- You have worked for your employer for a minimum of 26 weeks’ continuous employment
- You are legally classed as an employee
- You have not made any other flexible working request in the last 12 months.
It is important to note that the legal right is for an employee to make a request to their employer and to have that request properly considered, not to insist that their employer makes the changes requested.
Whilst the right to make a flexible working request is only available to employees with the necessary service, some employers will allow you to make a request even if you do not have the legal right. It is important to check your workplace’s policy.

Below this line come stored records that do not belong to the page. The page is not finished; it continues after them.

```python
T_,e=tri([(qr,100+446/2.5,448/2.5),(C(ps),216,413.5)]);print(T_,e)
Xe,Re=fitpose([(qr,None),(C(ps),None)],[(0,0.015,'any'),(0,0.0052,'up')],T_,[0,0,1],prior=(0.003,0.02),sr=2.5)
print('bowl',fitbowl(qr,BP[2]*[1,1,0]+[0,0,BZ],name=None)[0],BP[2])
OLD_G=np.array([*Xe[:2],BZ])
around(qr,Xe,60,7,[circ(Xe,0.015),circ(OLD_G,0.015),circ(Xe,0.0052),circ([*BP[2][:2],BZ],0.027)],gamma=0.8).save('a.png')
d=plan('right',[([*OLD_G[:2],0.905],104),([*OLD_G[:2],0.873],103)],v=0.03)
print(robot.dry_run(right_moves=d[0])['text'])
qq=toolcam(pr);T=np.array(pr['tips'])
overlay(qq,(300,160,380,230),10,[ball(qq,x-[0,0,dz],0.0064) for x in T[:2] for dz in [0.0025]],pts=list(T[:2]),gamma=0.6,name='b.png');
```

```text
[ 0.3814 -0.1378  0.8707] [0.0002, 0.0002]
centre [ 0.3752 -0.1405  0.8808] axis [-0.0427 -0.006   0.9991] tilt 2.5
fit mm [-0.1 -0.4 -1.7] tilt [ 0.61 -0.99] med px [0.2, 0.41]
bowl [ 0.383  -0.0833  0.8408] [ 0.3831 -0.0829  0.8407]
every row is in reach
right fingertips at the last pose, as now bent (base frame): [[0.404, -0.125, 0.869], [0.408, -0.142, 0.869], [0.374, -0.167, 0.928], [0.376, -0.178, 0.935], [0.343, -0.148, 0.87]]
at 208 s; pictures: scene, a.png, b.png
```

Flexible working requests could include:
- Reducing your hours to work part-time
- Changing your start and finish time
- Having flexibility with your start and finish time (flexitime)
- Doing your hours over fewer days (compressed hours)
- Working from home or elsewhere (remote working)
- Sharing the job with someone else
The changes could be for all working days, specific days or for a limited time period eg. 6 months only.
Under the Employment Rights Act 1996, a request from an employee must include the following information:
- The date of their application, the changes they would like to make, and when they would like the change to come into effect
- What impact, if any, they think the requested change would have on their employer and how that could be dealt with in practice.
- A statement that this is a statutory request and if and when they have made a previous application for flexible working.
Handling a request
Once your request is submitted, your employer is legally required to consider your application fairly and in line with the ACAS Code of Practice.
Arrange to talk with your employee as soon as possible after receiving the request to get a better idea of what changes they are looking for and how they might benefit the business and the employee. An employer should allow the employee to attend a meeting with a work colleague to discuss the request. If the employer however, intends to grant the request without question, then a meeting most likely will not be needed.
Employers should consider all requests carefully, weigh up the benefits of the request for the employee and company against any potential adverse impact of implementing the changes. In considering the request, an employer must not discriminate unlawfully against the employee.
Once the request is considered, if the employer feels that it cannot be accommodated in its current form, it should consider whether it could be accepted but with modifications or whether a trial period could be implemented to test the impact of the changes in reality.
The law requires that all requests, including any appeals, must be considered and decided on within a period of three months from first receipt, unless you agree to extend this period with the employee. The employer’s decision should be in writing and should set out:
- The agreed change to your working pattern
- The date the new working pattern will start
- The length of time it will last
- A date for reviewing the change
If an employee’s working hours, pay, location of work or holiday entitlement has changed, the employer is legally required to put this in writing within a month of the change coming into effect.
If the request is rejected, the grounds for such rejection should be set out clearly and allow the employee to appeal that decision.
An employer may only refuse a request for one of the following business reasons as set out in the legislation:
- The burden of additional costs
- An inability to reorganise work amongst existing staff
- An inability to recruit additional staff
- A detrimental impact on quality
- A detrimental impact on performance
- A detrimental effect on ability to meet customer demand
- Insufficient work for the periods the employee proposes to work
- A planed structural change to your business
Employers need to be aware of the risks of discrimination claims or dismissal claims associated with flexible working requests. Employers need to carefully consider employee’s flexible working requests before refusing them outright. The request should be dealt with reasonably and not refused by solely relying on one of the prescribed grounds.
It is also important for employers to remember that employees with less than 26 weeks continuous service do have discrimination rights and therefore any informal requests should be carefully considered to avoid an indirect discrimination claim.